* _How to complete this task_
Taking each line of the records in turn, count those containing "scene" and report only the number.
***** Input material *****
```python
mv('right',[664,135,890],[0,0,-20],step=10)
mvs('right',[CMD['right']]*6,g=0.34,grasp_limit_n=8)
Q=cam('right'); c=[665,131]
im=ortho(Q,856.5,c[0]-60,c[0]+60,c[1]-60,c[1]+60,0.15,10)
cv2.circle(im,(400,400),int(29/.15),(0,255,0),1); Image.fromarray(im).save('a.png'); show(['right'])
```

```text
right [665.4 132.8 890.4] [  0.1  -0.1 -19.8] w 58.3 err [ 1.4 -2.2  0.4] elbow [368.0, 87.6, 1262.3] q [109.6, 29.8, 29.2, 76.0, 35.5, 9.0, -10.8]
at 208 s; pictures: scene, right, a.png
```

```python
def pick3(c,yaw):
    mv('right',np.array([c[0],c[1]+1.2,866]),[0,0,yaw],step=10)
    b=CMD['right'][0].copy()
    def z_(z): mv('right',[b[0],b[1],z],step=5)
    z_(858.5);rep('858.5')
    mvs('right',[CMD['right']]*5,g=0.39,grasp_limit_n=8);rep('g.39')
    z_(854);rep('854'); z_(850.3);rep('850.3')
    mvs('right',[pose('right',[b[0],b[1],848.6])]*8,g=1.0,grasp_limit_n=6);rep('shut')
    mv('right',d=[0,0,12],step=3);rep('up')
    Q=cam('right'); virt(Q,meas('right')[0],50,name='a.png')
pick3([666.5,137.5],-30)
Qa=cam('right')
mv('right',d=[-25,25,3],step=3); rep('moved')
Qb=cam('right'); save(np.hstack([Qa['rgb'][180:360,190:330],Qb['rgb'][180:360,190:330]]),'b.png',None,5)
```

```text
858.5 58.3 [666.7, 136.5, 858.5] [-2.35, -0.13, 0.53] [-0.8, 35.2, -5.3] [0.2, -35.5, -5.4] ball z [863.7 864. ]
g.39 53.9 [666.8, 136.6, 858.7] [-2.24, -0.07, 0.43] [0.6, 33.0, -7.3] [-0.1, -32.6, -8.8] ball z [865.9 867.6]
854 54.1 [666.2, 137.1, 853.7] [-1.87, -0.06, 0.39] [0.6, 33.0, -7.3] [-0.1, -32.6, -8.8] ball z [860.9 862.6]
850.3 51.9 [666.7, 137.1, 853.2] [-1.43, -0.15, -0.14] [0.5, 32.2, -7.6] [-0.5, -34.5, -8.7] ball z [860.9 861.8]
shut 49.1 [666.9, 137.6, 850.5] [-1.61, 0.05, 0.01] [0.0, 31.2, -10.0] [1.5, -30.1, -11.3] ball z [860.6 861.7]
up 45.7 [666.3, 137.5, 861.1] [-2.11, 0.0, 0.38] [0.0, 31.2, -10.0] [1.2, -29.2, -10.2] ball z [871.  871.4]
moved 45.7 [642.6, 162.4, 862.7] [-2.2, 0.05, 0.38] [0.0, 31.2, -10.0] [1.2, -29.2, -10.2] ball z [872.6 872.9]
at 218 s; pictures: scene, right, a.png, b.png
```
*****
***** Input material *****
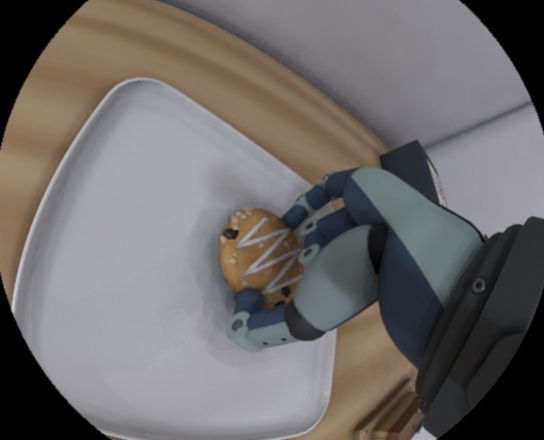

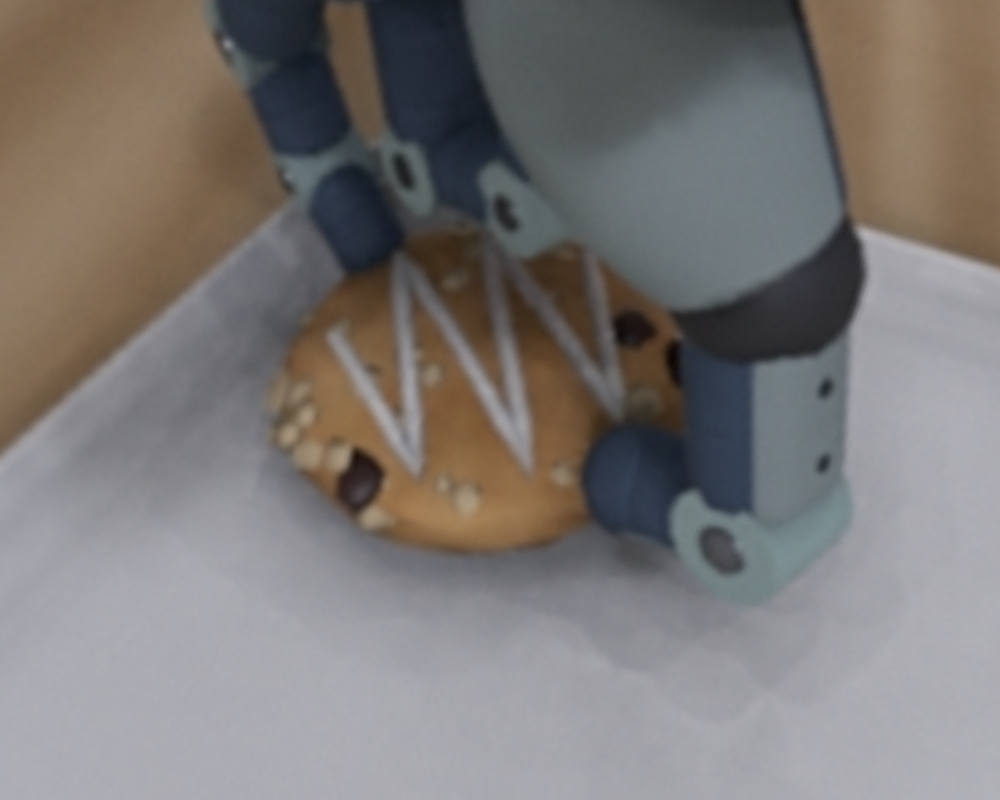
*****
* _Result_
2